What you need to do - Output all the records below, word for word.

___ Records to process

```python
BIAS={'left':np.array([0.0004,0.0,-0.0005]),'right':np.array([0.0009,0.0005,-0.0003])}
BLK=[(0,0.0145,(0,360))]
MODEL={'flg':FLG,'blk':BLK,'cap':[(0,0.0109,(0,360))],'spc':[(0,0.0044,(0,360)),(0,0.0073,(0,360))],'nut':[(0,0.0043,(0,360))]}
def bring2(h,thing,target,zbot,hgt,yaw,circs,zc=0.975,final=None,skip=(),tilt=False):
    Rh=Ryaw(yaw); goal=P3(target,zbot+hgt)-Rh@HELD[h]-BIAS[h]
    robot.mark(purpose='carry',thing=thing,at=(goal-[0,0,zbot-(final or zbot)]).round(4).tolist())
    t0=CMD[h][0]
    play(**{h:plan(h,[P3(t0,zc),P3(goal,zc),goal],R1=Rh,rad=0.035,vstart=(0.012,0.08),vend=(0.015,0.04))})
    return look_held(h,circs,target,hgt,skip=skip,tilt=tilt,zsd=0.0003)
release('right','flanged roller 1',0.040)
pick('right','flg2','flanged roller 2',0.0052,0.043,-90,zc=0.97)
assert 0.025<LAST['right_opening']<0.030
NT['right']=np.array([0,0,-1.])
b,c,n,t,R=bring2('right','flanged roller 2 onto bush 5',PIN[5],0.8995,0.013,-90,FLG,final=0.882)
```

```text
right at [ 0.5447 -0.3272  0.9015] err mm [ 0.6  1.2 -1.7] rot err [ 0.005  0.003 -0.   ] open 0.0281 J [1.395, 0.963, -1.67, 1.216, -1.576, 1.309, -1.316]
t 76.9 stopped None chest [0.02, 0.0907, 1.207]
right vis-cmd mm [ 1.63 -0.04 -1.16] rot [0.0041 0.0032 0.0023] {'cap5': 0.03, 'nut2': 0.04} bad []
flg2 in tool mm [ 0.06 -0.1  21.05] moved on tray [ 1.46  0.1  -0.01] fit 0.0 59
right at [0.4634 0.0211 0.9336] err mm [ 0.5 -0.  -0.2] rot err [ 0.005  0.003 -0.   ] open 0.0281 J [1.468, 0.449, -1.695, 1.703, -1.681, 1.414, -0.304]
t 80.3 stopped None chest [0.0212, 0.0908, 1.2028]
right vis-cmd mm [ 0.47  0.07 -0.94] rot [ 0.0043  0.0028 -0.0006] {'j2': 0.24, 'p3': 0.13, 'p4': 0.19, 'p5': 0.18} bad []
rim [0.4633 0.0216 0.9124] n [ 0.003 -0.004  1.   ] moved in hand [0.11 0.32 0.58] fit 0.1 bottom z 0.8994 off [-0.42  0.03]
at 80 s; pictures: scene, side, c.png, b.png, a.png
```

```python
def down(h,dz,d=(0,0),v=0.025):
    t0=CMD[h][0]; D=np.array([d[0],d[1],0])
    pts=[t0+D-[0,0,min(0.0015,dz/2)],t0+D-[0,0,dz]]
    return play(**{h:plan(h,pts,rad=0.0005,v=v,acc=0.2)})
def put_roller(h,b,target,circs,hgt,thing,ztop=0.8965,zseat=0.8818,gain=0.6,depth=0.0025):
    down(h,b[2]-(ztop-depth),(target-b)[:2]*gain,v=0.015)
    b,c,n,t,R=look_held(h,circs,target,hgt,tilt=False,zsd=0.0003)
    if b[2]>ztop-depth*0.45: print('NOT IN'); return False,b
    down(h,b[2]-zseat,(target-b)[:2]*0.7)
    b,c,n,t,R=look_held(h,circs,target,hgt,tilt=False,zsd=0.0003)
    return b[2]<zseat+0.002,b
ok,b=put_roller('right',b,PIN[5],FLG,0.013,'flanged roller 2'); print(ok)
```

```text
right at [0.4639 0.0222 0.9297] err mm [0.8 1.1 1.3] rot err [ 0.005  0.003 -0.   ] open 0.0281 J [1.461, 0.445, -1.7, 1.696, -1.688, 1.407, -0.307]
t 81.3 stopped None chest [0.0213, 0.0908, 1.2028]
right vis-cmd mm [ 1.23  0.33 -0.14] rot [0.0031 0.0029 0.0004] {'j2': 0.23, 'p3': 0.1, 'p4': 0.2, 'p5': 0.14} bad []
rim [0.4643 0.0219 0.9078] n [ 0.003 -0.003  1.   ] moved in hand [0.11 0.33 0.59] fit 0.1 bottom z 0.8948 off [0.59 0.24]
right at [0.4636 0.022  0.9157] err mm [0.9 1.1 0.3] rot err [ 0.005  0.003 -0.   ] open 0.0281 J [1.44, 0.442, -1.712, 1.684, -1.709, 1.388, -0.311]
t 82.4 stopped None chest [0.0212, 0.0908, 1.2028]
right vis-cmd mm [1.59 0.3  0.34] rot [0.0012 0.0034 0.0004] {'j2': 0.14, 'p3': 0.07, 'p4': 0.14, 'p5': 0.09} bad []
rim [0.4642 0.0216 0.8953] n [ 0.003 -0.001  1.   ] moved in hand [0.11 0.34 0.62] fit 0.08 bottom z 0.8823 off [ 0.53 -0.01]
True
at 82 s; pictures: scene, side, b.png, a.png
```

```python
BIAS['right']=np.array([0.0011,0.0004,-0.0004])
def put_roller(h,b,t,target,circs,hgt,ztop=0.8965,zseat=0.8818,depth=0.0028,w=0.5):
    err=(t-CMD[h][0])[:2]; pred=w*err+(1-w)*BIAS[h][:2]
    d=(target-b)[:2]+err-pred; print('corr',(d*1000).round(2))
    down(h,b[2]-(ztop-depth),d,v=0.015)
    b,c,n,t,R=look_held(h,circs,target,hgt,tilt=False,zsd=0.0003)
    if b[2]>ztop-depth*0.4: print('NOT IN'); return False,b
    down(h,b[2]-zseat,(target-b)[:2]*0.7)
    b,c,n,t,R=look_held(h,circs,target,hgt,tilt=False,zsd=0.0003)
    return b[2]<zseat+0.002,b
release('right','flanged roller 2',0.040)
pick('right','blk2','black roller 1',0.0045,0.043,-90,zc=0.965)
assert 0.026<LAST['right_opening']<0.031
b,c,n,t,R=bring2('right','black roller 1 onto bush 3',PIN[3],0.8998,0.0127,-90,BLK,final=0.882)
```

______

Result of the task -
```python
BIAS={'left':np.array([0.0004,0.0,-0.0005]),'right':np.array([0.0009,0.0005,-0.0003])}
BLK=[(0,0.0145,(0,360))]
MODEL={'flg':FLG,'blk':BLK,'cap':[(0,0.0109,(0,360))],'spc':[(0,0.0044,(0,360)),(0,0.0073,(0,360))],'nut':[(0,0.0043,(0,360))]}
def bring2(h,thing,target,zbot,hgt,yaw,circs,zc=0.975,final=None,skip=(),tilt=False):
    Rh=Ryaw(yaw); goal=P3(target,zbot+hgt)-Rh@HELD[h]-BIAS[h]
    robot.mark(purpose='carry',thing=thing,at=(goal-[0,0,zbot-(final or zbot)]).round(4).tolist())
    t0=CMD[h][0]
    play(**{h:plan(h,[P3(t0,zc),P3(goal,zc),goal],R1=Rh,rad=0.035,vstart=(0.012,0.08),vend=(0.015,0.04))})
    return look_held(h,circs,target,hgt,skip=skip,tilt=tilt,zsd=0.0003)
release('right','flanged roller 1',0.040)
pick('right','flg2','flanged roller 2',0.0052,0.043,-90,zc=0.97)
assert 0.025<LAST['right_opening']<0.030
NT['right']=np.array([0,0,-1.])
b,c,n,t,R=bring2('right','flanged roller 2 onto bush 5',PIN[5],0.8995,0.013,-90,FLG,final=0.882)
```

```text
right at [ 0.5447 -0.3272  0.9015] err mm [ 0.6  1.2 -1.7] rot err [ 0.005  0.003 -0.   ] open 0.0281 J [1.395, 0.963, -1.67, 1.216, -1.576, 1.309, -1.316]
t 76.9 stopped None chest [0.02, 0.0907, 1.207]
right vis-cmd mm [ 1.63 -0.04 -1.16] rot [0.0041 0.0032 0.0023] {'cap5': 0.03, 'nut2': 0.04} bad []
flg2 in tool mm [ 0.06 -0.1  21.05] moved on tray [ 1.46  0.1  -0.01] fit 0.0 59
right at [0.4634 0.0211 0.9336] err mm [ 0.5 -0.  -0.2] rot err [ 0.005  0.003 -0.   ] open 0.0281 J [1.468, 0.449, -1.695, 1.703, -1.681, 1.414, -0.304]
t 80.3 stopped None chest [0.0212, 0.0908, 1.2028]
right vis-cmd mm [ 0.47  0.07 -0.94] rot [ 0.0043  0.0028 -0.0006] {'j2': 0.24, 'p3': 0.13, 'p4': 0.19, 'p5': 0.18} bad []
rim [0.4633 0.0216 0.9124] n [ 0.003 -0.004  1.   ] moved in hand [0.11 0.32 0.58] fit 0.1 bottom z 0.8994 off [-0.42  0.03]
at 80 s; pictures: scene, side, c.png, b.png, a.png
```

```python
def down(h,dz,d=(0,0),v=0.025):
    t0=CMD[h][0]; D=np.array([d[0],d[1],0])
    pts=[t0+D-[0,0,min(0.0015,dz/2)],t0+D-[0,0,dz]]
    return play(**{h:plan(h,pts,rad=0.0005,v=v,acc=0.2)})
def put_roller(h,b,target,circs,hgt,thing,ztop=0.8965,zseat=0.8818,gain=0.6,depth=0.0025):
    down(h,b[2]-(ztop-depth),(target-b)[:2]*gain,v=0.015)
    b,c,n,t,R=look_held(h,circs,target,hgt,tilt=False,zsd=0.0003)
    if b[2]>ztop-depth*0.45: print('NOT IN'); return False,b
    down(h,b[2]-zseat,(target-b)[:2]*0.7)
    b,c,n,t,R=look_held(h,circs,target,hgt,tilt=False,zsd=0.0003)
    return b[2]<zseat+0.002,b
ok,b=put_roller('right',b,PIN[5],FLG,0.013,'flanged roller 2'); print(ok)
```

```text
right at [0.4639 0.0222 0.9297] err mm [0.8 1.1 1.3] rot err [ 0.005  0.003 -0.   ] open 0.0281 J [1.461, 0.445, -1.7, 1.696, -1.688, 1.407, -0.307]
t 81.3 stopped None chest [0.0213, 0.0908, 1.2028]
right vis-cmd mm [ 1.23  0.33 -0.14] rot [0.0031 0.0029 0.0004] {'j2': 0.23, 'p3': 0.1, 'p4': 0.2, 'p5': 0.14} bad []
rim [0.4643 0.0219 0.9078] n [ 0.003 -0.003  1.   ] moved in hand [0.11 0.33 0.59] fit 0.1 bottom z 0.8948 off [0.59 0.24]
right at [0.4636 0.022  0.9157] err mm [0.9 1.1 0.3] rot err [ 0.005  0.003 -0.   ] open 0.0281 J [1.44, 0.442, -1.712, 1.684, -1.709, 1.388, -0.311]
t 82.4 stopped None chest [0.0212, 0.0908, 1.2028]
right vis-cmd mm [1.59 0.3  0.34] rot [0.0012 0.0034 0.0004] {'j2': 0.14, 'p3': 0.07, 'p4': 0.14, 'p5': 0.09} bad []
rim [0.4642 0.0216 0.8953] n [ 0.003 -0.001  1.   ] moved in hand [0.11 0.34 0.62] fit 0.08 bottom z 0.8823 off [ 0.53 -0.01]
True
at 82 s; pictures: scene, side, b.png, a.png
```

```python
BIAS['right']=np.array([0.0011,0.0004,-0.0004])
def put_roller(h,b,t,target,circs,hgt,ztop=0.8965,zseat=0.8818,depth=0.0028,w=0.5):
    err=(t-CMD[h][0])[:2]; pred=w*err+(1-w)*BIAS[h][:2]
    d=(target-b)[:2]+err-pred; print('corr',(d*1000).round(2))
    down(h,b[2]-(ztop-depth),d,v=0.015)
    b,c,n,t,R=look_held(h,circs,target,hgt,tilt=False,zsd=0.0003)
    if b[2]>ztop-depth*0.4: print('NOT IN'); return False,b
    down(h,b[2]-zseat,(target-b)[:2]*0.7)
    b,c,n,t,R=look_held(h,circs,target,hgt,tilt=False,zsd=0.0003)
    return b[2]<zseat+0.002,b
release('right','flanged roller 2',0.040)
pick('right','blk2','black roller 1',0.0045,0.043,-90,zc=0.965)
assert 0.026<LAST['right_opening']<0.031
b,c,n,t,R=bring2('right','black roller 1 onto bush 3',PIN[3],0.8998,0.0127,-90,BLK,final=0.882)
```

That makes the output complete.